Je sens ma carapace sur le point de se fendiller. Si je la laisse toucher mon cœur, un chagrincolossal me submergera. Un tremblement agite mes mains, puis se répand dans mes jambes qui cèdent sous mon poids. Vanessa effleure mon menton et plonge son regard émeraude dans le mien. Tous les souvenirs, depuis que je la fréquente, remontent à la surface. Notre rencontre quelques mois à peine après un divorce difficile dont je peinais à me remettre. Sa lumière et son sourire. Mes mots parfois durs, ma froideur pendant des moments de doute. Elle est restée. Toujours. J’ai cru qu’elle n’était qu’un pansement sur ma plaie à vif. Mais je me trompais. Cet amour est différent de celui que j’éprouvais pour mon ex-femme, mais bien présent. Il m’emplit de chaleur et tout devient sombre quand elle n’est pas là. Et c’est au moment où je m’apprête à passer l’arme à gauche que je le réalise. N’est-ce pas toujours le cas, d’ailleurs, de se rendre compte de ce que l’on perd quand tout est déjà trop tard ?
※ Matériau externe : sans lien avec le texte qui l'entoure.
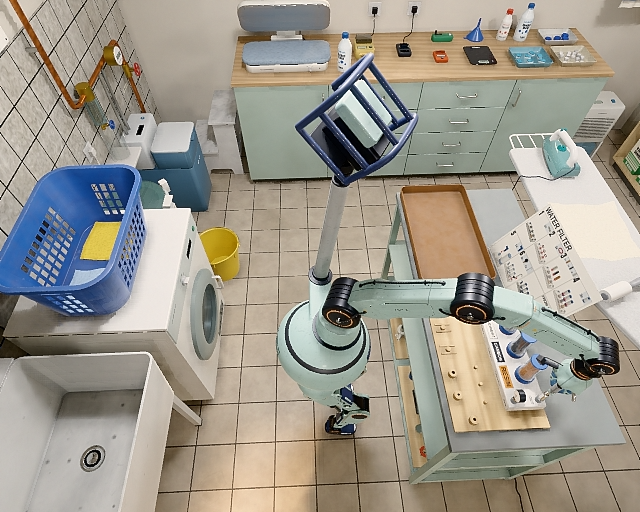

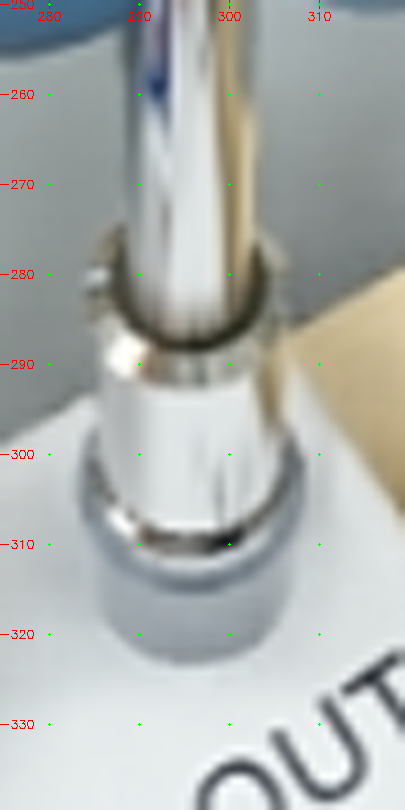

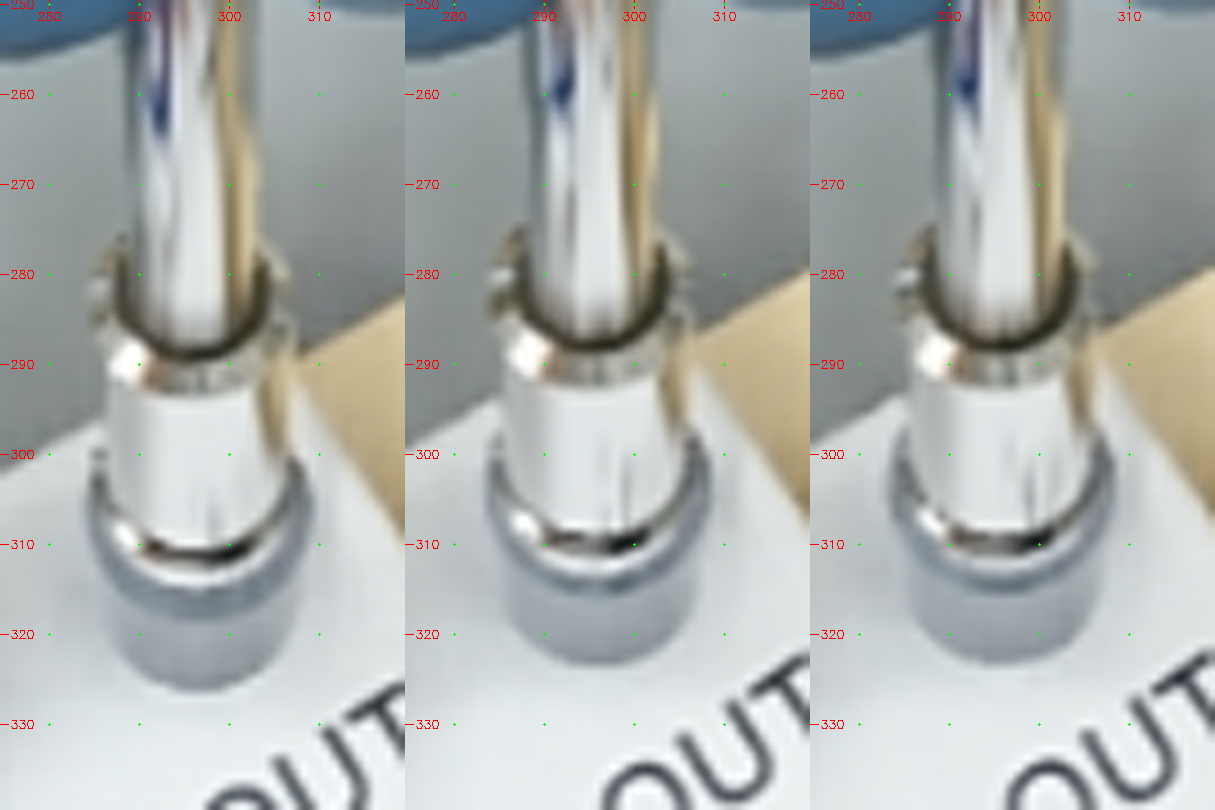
Un tsunami d’émotions refoulées m’emporte. Je m’effondre dans les bras de Vanessa et la serre contre moi, avec une rare intensité, puis je vide mon sac. Alors, elle m’accompagne dans un duo de larmes en écho à mon tourment.
Un rayon de lumière me réveille. Je cligne les yeux en étouffant un juron : la clarté éblouissante me met de fort mauvaise humeur dès mon réveil. Je me tourne vers Vanessa, mais ne rencontre que le vide dans le lit. Ma montre indique treize heures. Déjà ? L’angoisse me tenaille. Je me redresse un peu trop vite, la douleur me vrille les os. Je prends une nouvelle dose d’antalgiques et pars à la recherche de ma compagne. Personne. Sur la table basse, rangée et nettoyée pendant mon sommeil, un petit mot est posé, accompagné d’une tasse de café refroidi depuis longtemps. « Cet après-midi, je t’emmène voir un ami qui pourra peut-être t’aider. Et ce n’est pas négociable ! ». J’arrive à décrocher un sourire mi-figue mi-raisin. Telle que je connais Vanessa, elle va déplacer des montagnes pour me sauver. Malheureusement, sa foi n’est pas la mienne ; je ne partage pas ses croyances spirituelles. M’enfin, soit, je peux bien lui accorder ce dernier plaisir. « Accord toltèque numéro quatre : toujours faire de son mieux », me dirait-elle.
— Je crains le pire, soupiré-je avant d'aller me préparer à cette rencontre.